1. A sensor switch based on holographic projection technology, characterized in that, include: The outer shell (1) has an internal accommodating chamber, in which an imaging component (7) is installed. The imaging component (7) includes a custom-molded light strip (9), an optical waveguide plate (8), and an image source. The molded light strip (9) is located in front of the optical waveguide plate (8), the image source is located between the molded light strip (9) and the optical waveguide plate (8), the light rays of the image source incident on the image are emitted through the optical waveguide plate (8) to generate a holographic image (3), and an infrared emitter (10) for detecting the human body is installed inside the housing (1).

2. The inductive switch based on holographic projection technology as described in claim 1, characterized in that: The housing (1) is equipped with a control board (4) and electrical components (5).

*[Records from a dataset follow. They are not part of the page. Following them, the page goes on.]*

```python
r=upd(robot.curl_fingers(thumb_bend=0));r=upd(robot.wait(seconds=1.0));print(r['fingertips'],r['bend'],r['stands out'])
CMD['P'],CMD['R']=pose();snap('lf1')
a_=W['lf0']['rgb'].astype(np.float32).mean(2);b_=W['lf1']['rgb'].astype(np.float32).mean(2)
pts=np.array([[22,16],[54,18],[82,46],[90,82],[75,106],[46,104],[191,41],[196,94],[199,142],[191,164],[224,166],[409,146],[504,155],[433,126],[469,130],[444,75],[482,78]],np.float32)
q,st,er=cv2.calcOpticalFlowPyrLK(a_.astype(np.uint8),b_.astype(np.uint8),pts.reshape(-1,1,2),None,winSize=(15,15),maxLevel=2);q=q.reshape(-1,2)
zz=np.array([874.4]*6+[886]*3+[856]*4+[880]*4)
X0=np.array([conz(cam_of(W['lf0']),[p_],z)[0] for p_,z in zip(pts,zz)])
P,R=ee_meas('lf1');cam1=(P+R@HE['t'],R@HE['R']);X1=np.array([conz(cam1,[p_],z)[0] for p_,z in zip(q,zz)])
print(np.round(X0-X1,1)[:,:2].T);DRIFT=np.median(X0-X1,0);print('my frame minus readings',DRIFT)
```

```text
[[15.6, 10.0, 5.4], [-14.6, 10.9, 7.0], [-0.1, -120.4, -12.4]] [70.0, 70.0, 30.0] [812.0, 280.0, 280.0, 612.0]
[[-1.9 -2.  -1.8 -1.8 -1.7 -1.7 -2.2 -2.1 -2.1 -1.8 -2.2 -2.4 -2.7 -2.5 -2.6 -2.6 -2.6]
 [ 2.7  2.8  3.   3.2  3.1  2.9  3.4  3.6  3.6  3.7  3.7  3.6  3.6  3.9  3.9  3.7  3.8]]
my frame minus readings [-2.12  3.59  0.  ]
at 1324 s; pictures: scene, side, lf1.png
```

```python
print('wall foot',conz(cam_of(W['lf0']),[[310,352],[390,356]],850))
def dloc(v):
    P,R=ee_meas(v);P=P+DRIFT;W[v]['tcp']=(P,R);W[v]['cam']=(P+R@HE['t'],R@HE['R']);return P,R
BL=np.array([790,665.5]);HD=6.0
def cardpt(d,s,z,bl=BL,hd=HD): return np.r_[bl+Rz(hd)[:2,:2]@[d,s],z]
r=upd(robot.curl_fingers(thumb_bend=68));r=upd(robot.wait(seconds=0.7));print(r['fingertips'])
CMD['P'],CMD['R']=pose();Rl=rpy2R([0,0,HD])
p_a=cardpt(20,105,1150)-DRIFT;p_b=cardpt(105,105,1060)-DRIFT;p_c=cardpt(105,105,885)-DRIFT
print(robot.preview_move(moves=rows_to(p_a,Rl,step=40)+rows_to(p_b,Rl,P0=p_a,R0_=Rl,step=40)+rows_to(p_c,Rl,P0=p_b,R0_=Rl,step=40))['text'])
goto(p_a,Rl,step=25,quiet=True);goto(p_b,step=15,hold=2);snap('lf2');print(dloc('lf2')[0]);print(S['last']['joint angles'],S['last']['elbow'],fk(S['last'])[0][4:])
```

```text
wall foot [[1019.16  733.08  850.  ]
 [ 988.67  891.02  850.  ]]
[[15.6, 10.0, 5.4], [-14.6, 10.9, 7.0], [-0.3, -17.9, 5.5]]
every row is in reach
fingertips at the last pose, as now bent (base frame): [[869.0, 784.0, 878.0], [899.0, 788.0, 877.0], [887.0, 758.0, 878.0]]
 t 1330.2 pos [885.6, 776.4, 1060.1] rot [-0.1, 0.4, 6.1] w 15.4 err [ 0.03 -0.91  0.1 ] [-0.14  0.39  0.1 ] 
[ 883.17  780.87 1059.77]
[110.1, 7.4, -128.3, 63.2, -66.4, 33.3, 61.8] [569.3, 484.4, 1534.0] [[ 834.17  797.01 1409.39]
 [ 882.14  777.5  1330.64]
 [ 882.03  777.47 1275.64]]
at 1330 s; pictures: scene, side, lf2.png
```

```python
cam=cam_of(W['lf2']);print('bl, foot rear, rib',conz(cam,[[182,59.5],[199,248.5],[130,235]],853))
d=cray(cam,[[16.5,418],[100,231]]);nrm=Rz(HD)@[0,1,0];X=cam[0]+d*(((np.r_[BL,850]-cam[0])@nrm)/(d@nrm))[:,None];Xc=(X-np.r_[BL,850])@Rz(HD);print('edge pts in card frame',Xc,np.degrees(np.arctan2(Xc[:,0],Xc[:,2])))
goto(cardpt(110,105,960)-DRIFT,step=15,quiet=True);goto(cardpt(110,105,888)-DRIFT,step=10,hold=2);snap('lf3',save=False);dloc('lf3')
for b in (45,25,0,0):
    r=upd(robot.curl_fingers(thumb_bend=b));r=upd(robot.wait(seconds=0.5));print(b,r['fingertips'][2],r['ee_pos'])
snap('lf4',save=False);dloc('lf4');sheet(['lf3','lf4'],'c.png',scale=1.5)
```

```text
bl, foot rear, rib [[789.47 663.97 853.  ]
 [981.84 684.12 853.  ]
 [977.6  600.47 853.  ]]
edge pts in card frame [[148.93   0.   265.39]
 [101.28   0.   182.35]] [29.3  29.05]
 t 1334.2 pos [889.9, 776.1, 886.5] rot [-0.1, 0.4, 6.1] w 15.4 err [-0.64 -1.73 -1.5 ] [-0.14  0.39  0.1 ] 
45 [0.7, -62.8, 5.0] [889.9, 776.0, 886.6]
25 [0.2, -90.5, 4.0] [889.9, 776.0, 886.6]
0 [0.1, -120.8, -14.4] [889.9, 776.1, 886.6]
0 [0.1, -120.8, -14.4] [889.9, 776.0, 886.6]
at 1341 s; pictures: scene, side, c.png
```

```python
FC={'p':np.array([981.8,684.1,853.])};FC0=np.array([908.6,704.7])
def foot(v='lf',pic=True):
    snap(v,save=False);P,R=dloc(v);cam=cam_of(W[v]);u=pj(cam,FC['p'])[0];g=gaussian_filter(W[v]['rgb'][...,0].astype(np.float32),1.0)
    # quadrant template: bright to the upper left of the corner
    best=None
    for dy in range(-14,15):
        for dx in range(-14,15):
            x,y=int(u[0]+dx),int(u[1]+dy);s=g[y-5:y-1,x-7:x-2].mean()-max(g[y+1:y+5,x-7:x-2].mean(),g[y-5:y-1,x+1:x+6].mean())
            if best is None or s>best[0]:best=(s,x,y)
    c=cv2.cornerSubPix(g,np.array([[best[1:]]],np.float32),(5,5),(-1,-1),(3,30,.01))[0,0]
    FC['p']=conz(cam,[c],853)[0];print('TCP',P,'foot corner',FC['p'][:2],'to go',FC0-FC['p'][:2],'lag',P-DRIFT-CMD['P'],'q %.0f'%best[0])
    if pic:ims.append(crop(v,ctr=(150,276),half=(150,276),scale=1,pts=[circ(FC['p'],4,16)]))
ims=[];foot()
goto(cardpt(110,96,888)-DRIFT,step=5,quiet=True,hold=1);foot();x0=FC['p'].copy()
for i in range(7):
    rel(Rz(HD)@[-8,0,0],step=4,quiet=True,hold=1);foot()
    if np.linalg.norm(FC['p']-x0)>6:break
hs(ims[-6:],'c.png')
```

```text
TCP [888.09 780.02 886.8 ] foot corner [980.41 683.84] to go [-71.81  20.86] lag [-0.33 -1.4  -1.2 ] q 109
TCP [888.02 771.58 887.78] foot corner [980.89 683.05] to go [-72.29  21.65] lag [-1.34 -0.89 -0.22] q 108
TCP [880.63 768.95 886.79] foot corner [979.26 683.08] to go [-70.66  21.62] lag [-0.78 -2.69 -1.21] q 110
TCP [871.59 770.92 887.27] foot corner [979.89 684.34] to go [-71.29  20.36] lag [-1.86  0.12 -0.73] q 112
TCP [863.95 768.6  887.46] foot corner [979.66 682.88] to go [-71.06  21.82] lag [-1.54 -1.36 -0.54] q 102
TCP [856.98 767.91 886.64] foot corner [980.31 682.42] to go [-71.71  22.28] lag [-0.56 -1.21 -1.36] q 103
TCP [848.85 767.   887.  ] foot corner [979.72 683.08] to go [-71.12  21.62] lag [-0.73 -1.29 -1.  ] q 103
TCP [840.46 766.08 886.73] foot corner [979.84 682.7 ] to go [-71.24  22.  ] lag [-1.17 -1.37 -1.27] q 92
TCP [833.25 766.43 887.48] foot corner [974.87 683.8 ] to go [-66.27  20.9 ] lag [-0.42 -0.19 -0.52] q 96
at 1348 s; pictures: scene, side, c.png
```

The control board (4) is connected to an infrared transmitter (10) to receive data from the infrared transmitter (10) and generate control signals.

3. A sensor switch based on holographic projection technology as described in claim 2, characterized in that: The electrical component (5) provides power to the control board (4), imaging assembly (7), molded light strip (9), and infrared emitter (10).

4. The inductive switch based on holographic projection technology as described in claim 1, characterized in that: The imaging component (7) emits light or turns off under the control of the control panel (4).

5. A sensor switch based on holographic projection technology as described in claim 1, characterized in that: The front of the outer shell (1) is provided with a light-transmitting cover (2), which is made of transparent or semi-transparent glass.

6. The inductive switch based on holographic projection technology as described in claim 1, characterized in that: An installation bracket (6) is also installed in the housing (1), and the imaging component (7) is mounted on the installation bracket (6).

7. A sensor switch based on holographic projection technology as described in claim 1, characterized in that: The imaging component (7) and the holographic imaging (3) are axially symmetrical about the optical waveguide plate (8).

8. A sensor switch based on holographic projection technology as described in claim 7, characterized in that: The optical waveguide plate (8) is installed at an angle inside the outer shell (1), and the angle between the image source and the optical waveguide plate (8) is 25° to 40°.

9. A sensor switch based on holographic projection technology as described in claim 5, characterized in that: The light-transmitting cover plate (2), the light waveguide plate (8), the mounting bracket (6), and the control plate (4) are arranged sequentially from front to back along the long side of the outer shell (1).